For telcos, service provision means managed network service provision, and, however customer-focused a downstream retail business may consider itself to be, managed network service provision is based on a fundamentally network-centric model: service provision is the glue that binds the deliverable – the customer experience – to the upstream network business.

Today, customers’ communications experiences are rarely provided end-to-end by a single network service provider, but are furnished by a combination of devices, software, standalone content and, yes, networked services. Moreover, the drivers of consumer demand for devices may be becoming even stronger than those for networked services. There are two main reasons for this. First, the centralisation of services on a developed-world network continues to bear developed-world overheads, whereas devices benefit from developing-world manufacturing costs as well as the economies of Moore’s Law.

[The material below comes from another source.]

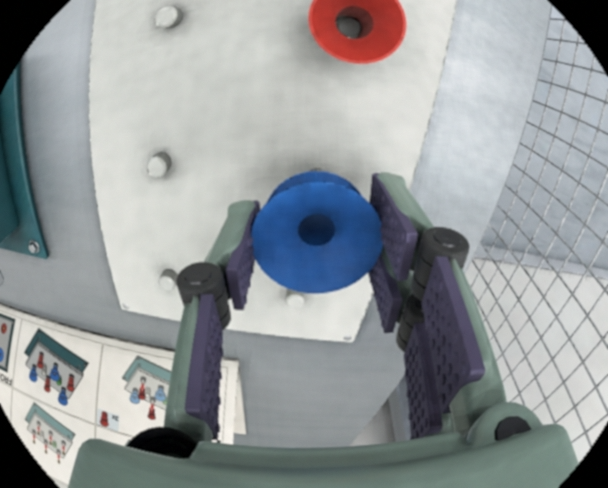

Second, particular devices and particular bits of content have a totemic value that simply do not have equivalents in the context of services; to use the obvious example, the pre-3G iPhone is more desirable than any managed 3G service.

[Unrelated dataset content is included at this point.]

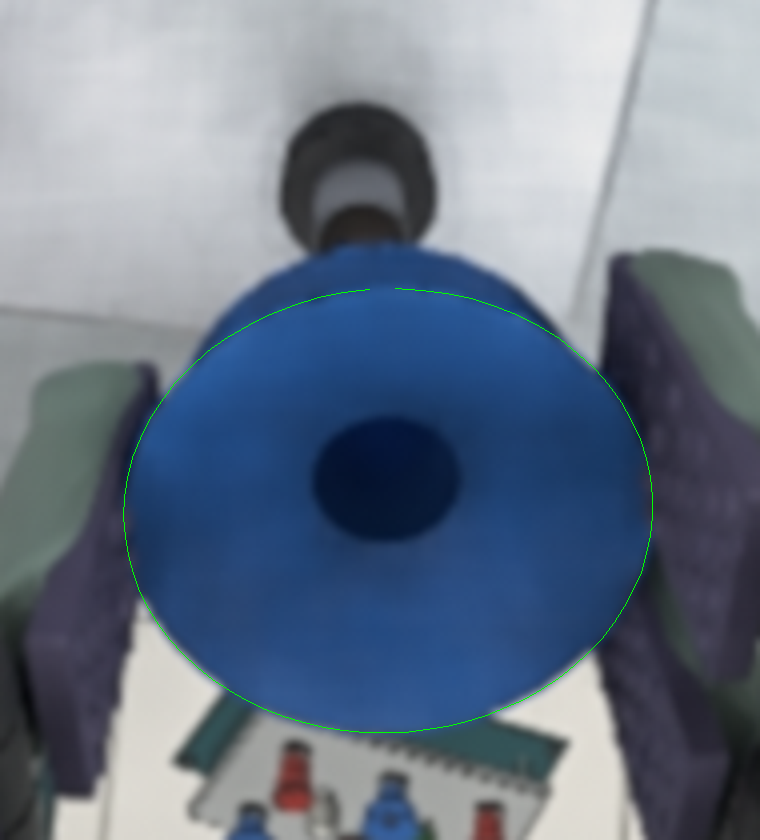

In other words, the share that services have of total consumer communications spend, while still dominant, is shrinking, and this change may be beginning to impact on broadband. The truly visionary approach for the communications retailer in the twenty-first century is to abandon the ‘network-out model’ in favour of a ‘customer-in model’. This is easy to say, and indeed most telcos will have repeated it as a mantra, but there are few signs, especially in the NGN world, that they are delivering on it. In fact, NGNs appear to be a prolongation of a tendency to centralise intelligence in the network rather than to distribute it out to clients. Which of course is fine if you are in the business of wholesaling to retailers that want to sell managed network services as part of their communication enablement portfolio, but not fine if you are a retailer and the proprietary network provides the only basis for delivering the customer experience.

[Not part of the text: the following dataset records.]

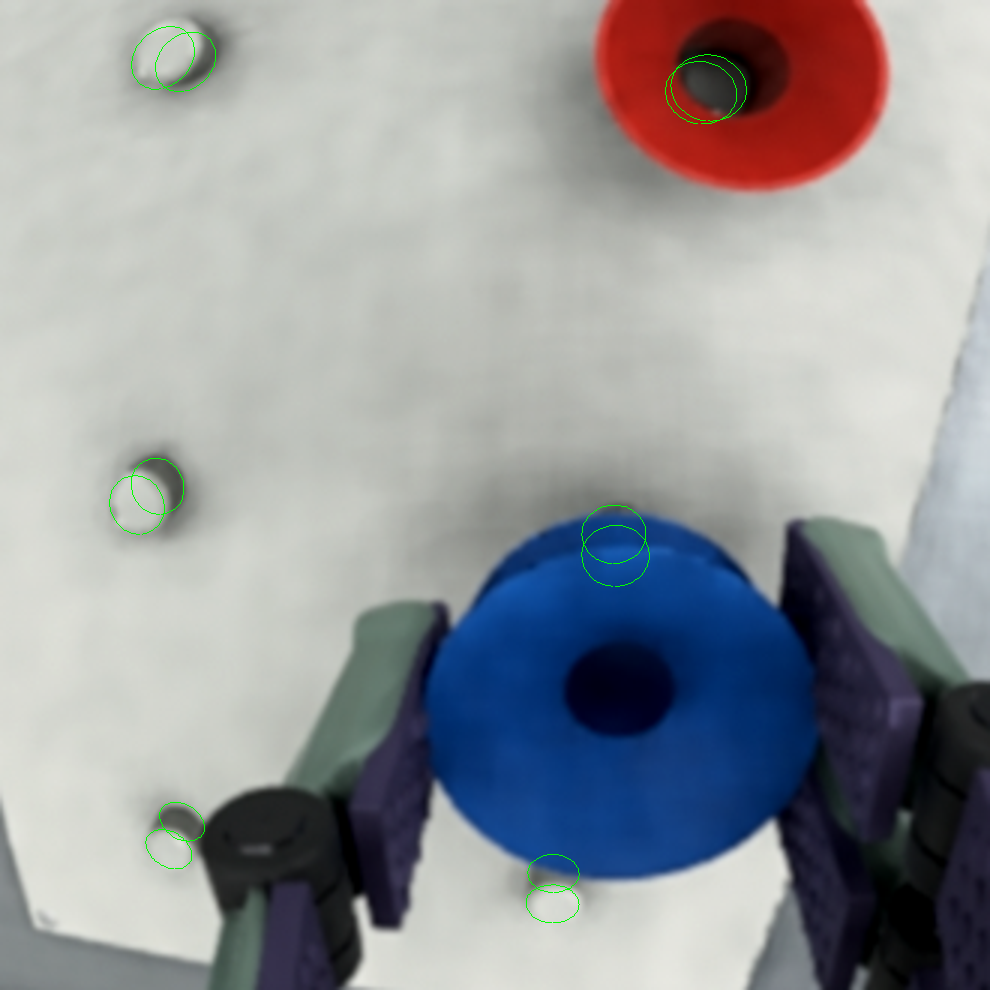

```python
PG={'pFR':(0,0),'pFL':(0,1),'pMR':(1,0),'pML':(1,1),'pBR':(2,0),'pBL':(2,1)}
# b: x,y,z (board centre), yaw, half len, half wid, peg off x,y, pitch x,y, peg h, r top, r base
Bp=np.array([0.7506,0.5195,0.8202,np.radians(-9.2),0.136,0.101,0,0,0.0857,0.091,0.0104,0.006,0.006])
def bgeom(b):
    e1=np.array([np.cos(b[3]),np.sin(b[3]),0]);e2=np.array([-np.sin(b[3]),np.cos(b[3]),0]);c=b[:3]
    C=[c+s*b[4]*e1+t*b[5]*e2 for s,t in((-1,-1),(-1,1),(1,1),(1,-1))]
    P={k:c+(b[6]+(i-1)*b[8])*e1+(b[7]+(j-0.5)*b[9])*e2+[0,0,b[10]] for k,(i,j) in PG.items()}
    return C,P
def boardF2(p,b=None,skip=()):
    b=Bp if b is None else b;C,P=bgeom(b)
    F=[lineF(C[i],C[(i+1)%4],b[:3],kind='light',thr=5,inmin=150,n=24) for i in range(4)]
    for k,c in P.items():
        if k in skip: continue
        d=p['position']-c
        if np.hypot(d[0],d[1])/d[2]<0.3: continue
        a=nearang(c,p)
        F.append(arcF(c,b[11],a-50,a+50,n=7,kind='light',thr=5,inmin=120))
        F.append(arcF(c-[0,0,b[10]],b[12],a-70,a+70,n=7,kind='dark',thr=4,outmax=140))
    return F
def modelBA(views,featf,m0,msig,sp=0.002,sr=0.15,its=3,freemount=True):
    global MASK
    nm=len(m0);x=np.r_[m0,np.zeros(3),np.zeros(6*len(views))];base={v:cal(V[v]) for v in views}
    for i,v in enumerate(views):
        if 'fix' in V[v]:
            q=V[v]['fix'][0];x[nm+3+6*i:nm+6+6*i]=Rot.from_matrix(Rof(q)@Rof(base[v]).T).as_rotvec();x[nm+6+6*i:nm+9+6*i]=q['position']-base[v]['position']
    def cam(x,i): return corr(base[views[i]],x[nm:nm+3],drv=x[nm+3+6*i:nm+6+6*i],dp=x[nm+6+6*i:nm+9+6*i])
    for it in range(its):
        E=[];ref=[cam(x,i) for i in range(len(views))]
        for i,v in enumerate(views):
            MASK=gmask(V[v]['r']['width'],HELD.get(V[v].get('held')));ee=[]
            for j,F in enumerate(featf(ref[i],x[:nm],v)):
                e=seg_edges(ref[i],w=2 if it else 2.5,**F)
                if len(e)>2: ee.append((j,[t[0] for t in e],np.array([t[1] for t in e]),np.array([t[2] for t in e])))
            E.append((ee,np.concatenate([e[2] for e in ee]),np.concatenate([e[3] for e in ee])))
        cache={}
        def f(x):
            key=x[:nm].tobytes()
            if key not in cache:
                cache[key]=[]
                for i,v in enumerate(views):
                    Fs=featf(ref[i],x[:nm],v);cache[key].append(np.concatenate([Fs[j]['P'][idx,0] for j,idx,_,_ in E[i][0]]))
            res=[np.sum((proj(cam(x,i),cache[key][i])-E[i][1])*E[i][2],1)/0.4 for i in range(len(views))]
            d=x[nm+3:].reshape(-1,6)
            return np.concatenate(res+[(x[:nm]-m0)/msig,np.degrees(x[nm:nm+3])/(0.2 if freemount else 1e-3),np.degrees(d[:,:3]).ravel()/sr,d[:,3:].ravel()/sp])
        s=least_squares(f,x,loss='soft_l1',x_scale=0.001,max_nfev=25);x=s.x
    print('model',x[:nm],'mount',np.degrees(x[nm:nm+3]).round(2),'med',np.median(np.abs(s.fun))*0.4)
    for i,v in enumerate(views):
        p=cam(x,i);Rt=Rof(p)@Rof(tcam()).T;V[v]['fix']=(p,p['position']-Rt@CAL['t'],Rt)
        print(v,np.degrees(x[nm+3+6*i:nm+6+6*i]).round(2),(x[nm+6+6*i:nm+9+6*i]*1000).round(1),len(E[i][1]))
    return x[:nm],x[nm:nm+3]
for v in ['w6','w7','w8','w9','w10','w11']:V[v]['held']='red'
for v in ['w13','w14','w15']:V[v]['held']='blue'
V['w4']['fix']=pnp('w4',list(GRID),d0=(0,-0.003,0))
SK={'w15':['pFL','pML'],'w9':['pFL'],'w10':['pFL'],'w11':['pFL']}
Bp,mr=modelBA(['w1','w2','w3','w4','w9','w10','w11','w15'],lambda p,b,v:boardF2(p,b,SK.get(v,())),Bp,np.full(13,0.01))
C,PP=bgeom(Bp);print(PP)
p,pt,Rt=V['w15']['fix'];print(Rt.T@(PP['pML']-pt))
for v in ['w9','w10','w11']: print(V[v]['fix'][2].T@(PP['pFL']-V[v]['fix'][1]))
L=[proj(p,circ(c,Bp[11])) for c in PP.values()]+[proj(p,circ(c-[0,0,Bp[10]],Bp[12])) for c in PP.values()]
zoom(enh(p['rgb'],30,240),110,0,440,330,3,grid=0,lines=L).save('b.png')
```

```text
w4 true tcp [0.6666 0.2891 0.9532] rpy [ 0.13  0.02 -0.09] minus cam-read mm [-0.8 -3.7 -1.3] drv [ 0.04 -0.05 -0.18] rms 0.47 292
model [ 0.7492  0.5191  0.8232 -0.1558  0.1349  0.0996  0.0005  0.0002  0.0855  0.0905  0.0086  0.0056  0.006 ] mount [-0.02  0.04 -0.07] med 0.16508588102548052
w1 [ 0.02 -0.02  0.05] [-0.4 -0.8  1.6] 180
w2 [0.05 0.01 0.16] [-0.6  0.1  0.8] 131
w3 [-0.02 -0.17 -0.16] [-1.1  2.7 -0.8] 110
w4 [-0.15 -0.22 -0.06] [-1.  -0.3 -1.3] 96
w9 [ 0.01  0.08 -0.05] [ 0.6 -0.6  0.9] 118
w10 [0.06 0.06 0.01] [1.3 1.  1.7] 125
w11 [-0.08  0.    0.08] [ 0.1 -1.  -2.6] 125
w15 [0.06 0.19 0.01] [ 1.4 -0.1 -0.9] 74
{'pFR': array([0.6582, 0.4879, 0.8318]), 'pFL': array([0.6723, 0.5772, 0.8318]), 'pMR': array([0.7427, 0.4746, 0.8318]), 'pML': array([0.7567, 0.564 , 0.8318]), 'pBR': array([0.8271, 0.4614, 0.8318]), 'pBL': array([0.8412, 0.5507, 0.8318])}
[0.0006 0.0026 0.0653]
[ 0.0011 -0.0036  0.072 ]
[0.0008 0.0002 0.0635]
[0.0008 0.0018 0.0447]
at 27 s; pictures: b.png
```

In its recent approach to retailing, AT&T is one of the few major integrated telcos that is beginning to focus on selling the experience rather than simply selling the service. Some of its Cingular stores have been rebranded and transformed into AT&T Experience Stores, showcasing broadband/TV and wireless products and services. These stores have more in common with Apple and Nokia stores than with ordinary mobile retail outlets. Goods are tangible, totemic and desirable. Not only the name, but the very lay-out of these stores appears to reflect something of a shift from selling (just) services to selling experiences. Several ‘experience and personalization stations’ are located throughout the stores, allowing customers to see how the overall experiences can be tailored to their requirements. Break-out spaces (or ‘guided selling kiosks’) help to finalise the sales of products and services. The experience comes first, followed by a personalised focus on how that might be delivered and sold through products, content and services.

This is just a start, but putting experience rather than services at the centre of the retail business is a way of recapturing lost value.